The rights group say Morsi was only allowed three family visits in almost six years of solitary confinement, and was denied access to his lawyers or a doctor.

The Muslim Brotherhood’s political arm, the Freedom and Justice party, described Morsi’s death as an “assassination”.

Turkey’s President Recep Tayyip Erdogan, who was a close ally of Morsi, blamed Egypt’s “tyrants” for his death and described him as a martyr.

The Emir of Qatar, Sheikh Tamim bin Hamad Al Thani, another ally of the late leader, expressed his “deep sorrow” at the death.
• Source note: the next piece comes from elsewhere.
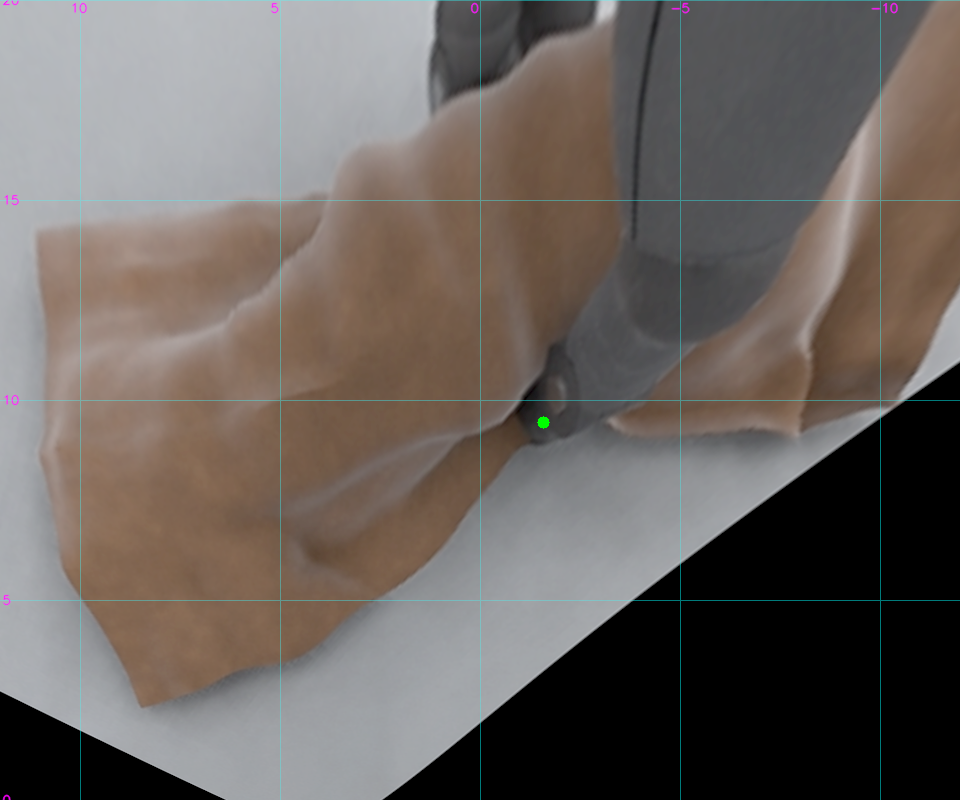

British MP Crispin Blunt, who led a panel of politicians who warned in 2018 about the conditions of Morsi’s confinement, has called for a “reputable independent international investigation”.

Born in the village of El-Adwah in 1951, Morsi studied Engineering at Cairo University in the 1970s before moving to the US to complete a PhD.

He was chosen as the Muslim Brotherhood’s presidential candidate for the 2012 election after the movement’s preferred choice was forced to pull out.

During his turbulent year in office, Morsi was accused of mounting an Islamist coup and mishandling the economy.

Public opposition to his government grew and millions of anti-government protesters took to the streets across Egypt to mark the first anniversary of the day he took office, on 30 June 2013.

Three days later, the army suspended the constitution, announced an interim government ahead of new elections and detained Morsi, who denounced the move as a coup.

Then army chief Mr. al-Sisi was elected president in 2014 and re-elected last year in polls rights groups called “farcical”.

Hundreds of people have been killed and tens of thousands of others detained in the subsequent crackdown.